From my agent—always from my agent: “if you write like you know where you’re going, the audience will follow you anywhere.” This fostered so much creative latitude in me that I had a fictionalized version of Daphne du Maurier instruct one of the aspiring writer characters of Bloomsbury Girls with these exact same words.

What’s your advice to new writers?

Although it is important to build the writing muscle through diligence and perseverance, it is also okay to take a break at times (in my case, a ten-year one!). But do try to keep writing for as long as it gives you pleasure (and I use that word loosely here, as “pleasure” can include hard-earned knowledge or skill) because the goal is to be sitting in the chair, exercising those creative muscles, when the muse strikes. If there is one thing that I have learned about this industry, it is how critical it is to be genuinely and uniquely inspired—which is a huge matter of luck, especially given that publishers are constantly acquiring books in the hope of their resonating with readers in almost two years’ time.

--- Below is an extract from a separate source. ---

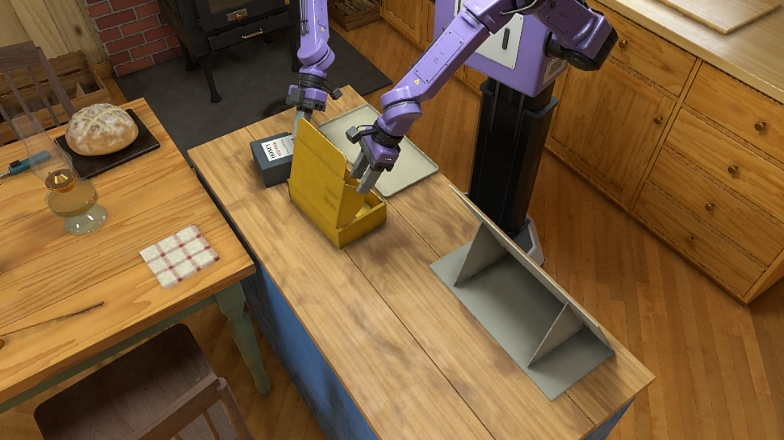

Natalie Jenner is the internationally bestselling author of THE JANE AUSTEN SOCIETY and BLOOMSBURY GIRLS. A USA Today and #1 national bestseller, THE JANE AUSTEN SOCIETY was named one of the best books of 2020 by Amazon and Goodreads and has been sold for translation in twenty-one countries. BLOOMSBURY GIRLS released in May 2022 and is a June Indie Next Pick and People Magazine Book of the Week. Born in England and raised in Canada, Natalie has been a corporate lawyer, career coach and, most recently, an independent bookstore owner in Oakville, Ontario, where she lives with her family and two rescue dogs.